Type
- Term limits: None

History
- Founded: 6 March 1989

Leadership
- Mayor: Toby Adams
- Deputy mayor: Paul Milner
- CEO: David Speirs

Structure
- Seats: 14 seats (1 mayor, 13 ward seats)
- Political groups: Independent (14);
- Length of term: 3 years

Elections
- Last election: 2025
- Next election: 2028

Website
- hauraki-dc.govt.nz

= Hauraki District Council =

Hauraki District Council is the territorial authority for the Hauraki District of New Zealand's North Island. It serves as the district's local government, with the Waikato Regional Council serving as the regional authority. It has existed since the 1989 reforms to local government.

The council has 13 councillors and is chaired by the mayor of Hauraki (currently Toby Adams since 2019).

In 2026 15,324 were registered to vote in the District.

==Composition==
The council currently consists of a mayor elected at-large and 13 councillors, elected from four wards. Two councillors are returned from Te Pakikau o te Ika Māori ward, which covers the entire district, four from Plains general ward, three from Paeroa general ward, and four from Waihī general ward.

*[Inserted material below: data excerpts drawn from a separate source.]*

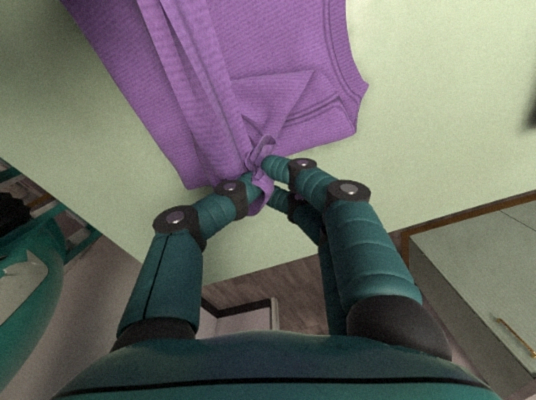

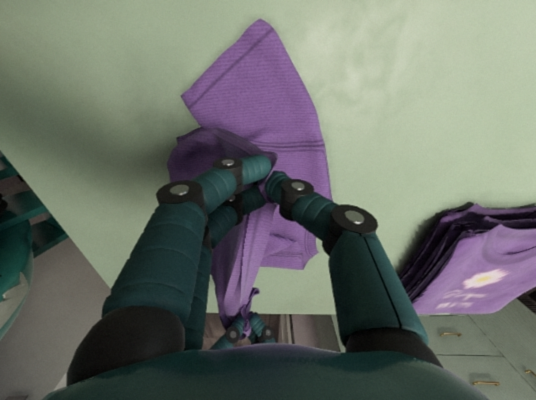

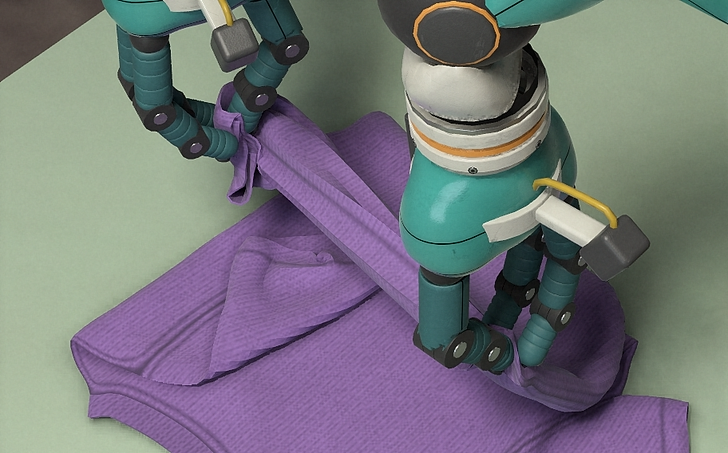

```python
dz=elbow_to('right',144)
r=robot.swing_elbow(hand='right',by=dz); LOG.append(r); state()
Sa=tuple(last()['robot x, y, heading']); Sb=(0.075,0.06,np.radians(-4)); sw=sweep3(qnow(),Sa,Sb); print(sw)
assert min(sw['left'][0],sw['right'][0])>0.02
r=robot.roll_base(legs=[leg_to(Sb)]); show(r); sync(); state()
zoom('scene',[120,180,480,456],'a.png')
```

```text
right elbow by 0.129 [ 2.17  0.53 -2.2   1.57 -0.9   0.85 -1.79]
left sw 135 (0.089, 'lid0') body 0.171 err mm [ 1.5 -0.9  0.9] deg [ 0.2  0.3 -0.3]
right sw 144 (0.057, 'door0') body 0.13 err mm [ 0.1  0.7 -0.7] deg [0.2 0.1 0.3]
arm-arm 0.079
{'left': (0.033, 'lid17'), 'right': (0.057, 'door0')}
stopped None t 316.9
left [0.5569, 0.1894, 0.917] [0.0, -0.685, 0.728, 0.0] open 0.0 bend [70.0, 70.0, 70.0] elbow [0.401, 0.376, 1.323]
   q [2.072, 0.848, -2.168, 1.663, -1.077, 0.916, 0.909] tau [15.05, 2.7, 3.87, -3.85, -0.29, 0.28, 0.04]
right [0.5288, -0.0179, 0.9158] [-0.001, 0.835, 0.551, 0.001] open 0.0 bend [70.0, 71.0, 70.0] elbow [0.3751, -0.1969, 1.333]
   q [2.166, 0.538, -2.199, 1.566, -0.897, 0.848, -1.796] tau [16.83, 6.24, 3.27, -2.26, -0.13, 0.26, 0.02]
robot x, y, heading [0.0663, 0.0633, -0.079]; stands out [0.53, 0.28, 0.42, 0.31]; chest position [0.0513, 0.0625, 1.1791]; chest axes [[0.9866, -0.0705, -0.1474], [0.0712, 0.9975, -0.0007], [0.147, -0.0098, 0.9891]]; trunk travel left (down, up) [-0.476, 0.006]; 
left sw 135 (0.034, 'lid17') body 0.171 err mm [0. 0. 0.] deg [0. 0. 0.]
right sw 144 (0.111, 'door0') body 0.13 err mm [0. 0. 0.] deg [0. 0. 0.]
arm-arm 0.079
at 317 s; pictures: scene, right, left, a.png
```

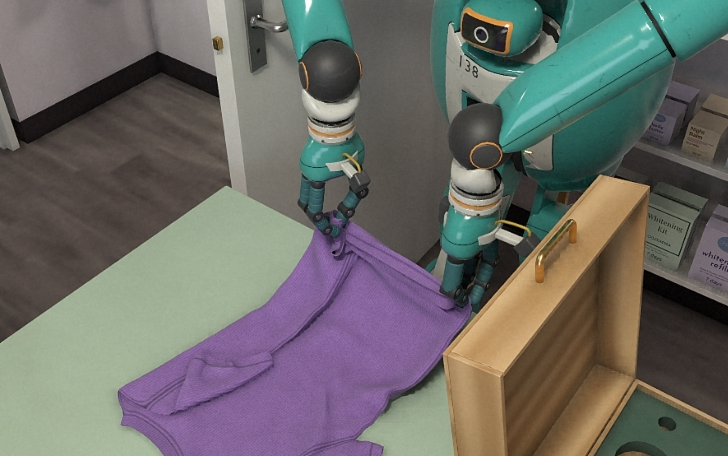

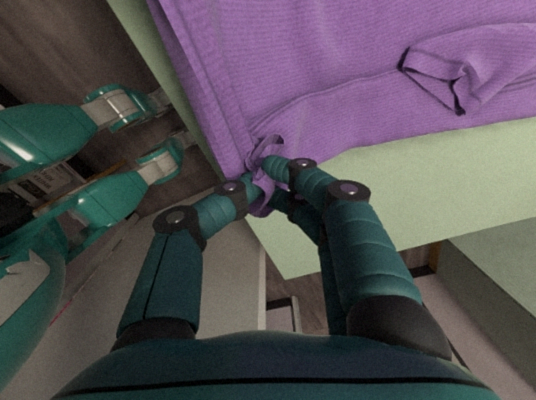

The current mayor is . Adams was re-elected unopposed in 2022 for a further three-year term. He was re-elected again in 2025 by a substantial majority.

===Current council===
The present council was elected in the 2025 local elections:

Hauraki District Council, 2025–2028
| Position | Name | Ward | Affiliation |  |
|---|---|---|---|---|
| Mayor | Toby Adams | At-large |  | Independent |
| Deputy mayor | Paul Milner | Paeroa |  | Independent |
| Councillor | Jo Tilsley | Paeroa |  | Independent |
| Councillor | Rino Wilkinson | Paeroa |  | Independent |
| Councillor | Cynthia Bates | Plains |  | Independent |
| Councillor | Ray Broad | Plains |  | Independent |
| Councillor | Stephen Crooymans | Plains |  | Independent |
| Councillor | Neil Gray | Plains |  | Independent |
| Councillor | Sara Howell | Waihī |  | Independent |
| Councillor | Austin Rattray | Waihī |  | Independent |
| Councillor | Amanda Ryan | Waihī |  | Independent |
| Councillor | Anne Marie Spicer | Waihī |  | Independent |
| Councillor | Rereahu Collier | Te Pakikau o te Ika |  | Independent |
| Councillor | Des Tyler | Te Pakikau o te Ika |  | Independent |

== History ==
The council was established in 1989 from the merger of Waihi Borough Council (established in 1902), Paeroa Borough Council (established in 1915), and Hauraki Plains County Council (established in 1920).